Thanks to Chip, Alina, Drew, Cassie, and Carly for the story tally assignments.
Drew's list brings up the concept of "gists". Roger Schank refers to memory as involving the storage and retrieval of "story gists". We reduce an experience or a piece of information into a compressed form, similar to a file-compression program for the computer such as .zip or stuffit. That gist is retrieved and expanded when we make an association. For example, if I mentioned that my dog loved swimming and would jump in the water at the first opportunity, you might begin to associate any number of your gists with various ideas in my statement: dogs, water, pets, passion, etc...
Notice how, in your daily interactions with stories, one story will prompt another. Notice also, how we will discover lost memories in the act of conversation, essentially making active our dormant gists.
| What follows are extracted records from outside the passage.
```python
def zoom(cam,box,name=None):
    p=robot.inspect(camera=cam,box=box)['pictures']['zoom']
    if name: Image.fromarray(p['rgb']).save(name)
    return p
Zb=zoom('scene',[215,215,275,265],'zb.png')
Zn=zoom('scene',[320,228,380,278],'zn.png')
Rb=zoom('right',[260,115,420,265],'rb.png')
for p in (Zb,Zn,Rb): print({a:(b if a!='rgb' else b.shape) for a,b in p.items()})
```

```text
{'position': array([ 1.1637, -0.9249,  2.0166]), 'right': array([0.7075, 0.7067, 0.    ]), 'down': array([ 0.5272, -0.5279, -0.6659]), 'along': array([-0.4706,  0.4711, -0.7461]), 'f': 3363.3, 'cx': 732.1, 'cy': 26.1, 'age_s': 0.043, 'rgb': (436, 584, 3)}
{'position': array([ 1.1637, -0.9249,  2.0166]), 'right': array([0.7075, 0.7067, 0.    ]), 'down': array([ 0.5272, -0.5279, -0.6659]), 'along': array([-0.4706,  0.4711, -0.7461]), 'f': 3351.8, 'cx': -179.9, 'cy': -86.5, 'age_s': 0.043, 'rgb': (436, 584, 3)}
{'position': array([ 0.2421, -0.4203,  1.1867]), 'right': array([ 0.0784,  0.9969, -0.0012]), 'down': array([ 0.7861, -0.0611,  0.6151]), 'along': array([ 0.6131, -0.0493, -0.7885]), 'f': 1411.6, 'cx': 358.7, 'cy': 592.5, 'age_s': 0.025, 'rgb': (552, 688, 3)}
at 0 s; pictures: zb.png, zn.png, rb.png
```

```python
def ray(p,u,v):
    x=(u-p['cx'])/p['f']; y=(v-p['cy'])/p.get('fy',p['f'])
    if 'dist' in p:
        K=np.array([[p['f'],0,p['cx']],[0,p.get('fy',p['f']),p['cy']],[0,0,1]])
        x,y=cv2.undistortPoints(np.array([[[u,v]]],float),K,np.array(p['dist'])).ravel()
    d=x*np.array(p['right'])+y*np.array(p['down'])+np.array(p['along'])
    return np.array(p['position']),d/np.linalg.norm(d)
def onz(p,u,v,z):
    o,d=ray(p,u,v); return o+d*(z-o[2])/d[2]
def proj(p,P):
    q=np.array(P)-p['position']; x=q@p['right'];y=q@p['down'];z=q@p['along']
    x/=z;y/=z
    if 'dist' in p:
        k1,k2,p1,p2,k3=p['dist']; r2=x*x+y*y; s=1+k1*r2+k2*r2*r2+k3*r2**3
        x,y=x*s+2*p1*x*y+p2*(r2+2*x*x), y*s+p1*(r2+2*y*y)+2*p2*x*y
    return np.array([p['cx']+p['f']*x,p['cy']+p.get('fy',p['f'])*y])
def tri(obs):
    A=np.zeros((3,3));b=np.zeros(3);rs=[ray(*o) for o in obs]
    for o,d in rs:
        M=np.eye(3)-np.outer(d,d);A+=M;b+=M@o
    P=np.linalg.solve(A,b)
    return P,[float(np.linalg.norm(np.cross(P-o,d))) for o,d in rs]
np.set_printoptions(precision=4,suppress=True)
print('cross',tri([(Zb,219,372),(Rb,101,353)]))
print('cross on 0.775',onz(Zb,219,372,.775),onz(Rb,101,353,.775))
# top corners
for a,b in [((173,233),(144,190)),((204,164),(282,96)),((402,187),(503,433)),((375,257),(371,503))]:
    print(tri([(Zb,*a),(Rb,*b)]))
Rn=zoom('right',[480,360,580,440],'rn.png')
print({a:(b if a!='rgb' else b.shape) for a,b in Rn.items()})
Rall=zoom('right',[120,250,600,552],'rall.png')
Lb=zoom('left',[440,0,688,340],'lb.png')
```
The concept of gists and of memory compression and retrieval has implications for performance. Firstly, many storytellers insist that they do not memorize their stories. Instead, they "learn" them. That is to say, they reduce the story to a gist that can be expanded in the act of telling in much the same way you might expand upon a memory in conversation. Secondly, in performance, the use of a literary or cultural allusion relies on the ability to activate the listeners' gists. If I say, "when I walked into the principal's office, I had a David-and-Goliath moment," I am activating your memory of the story of David and conflating it with my story.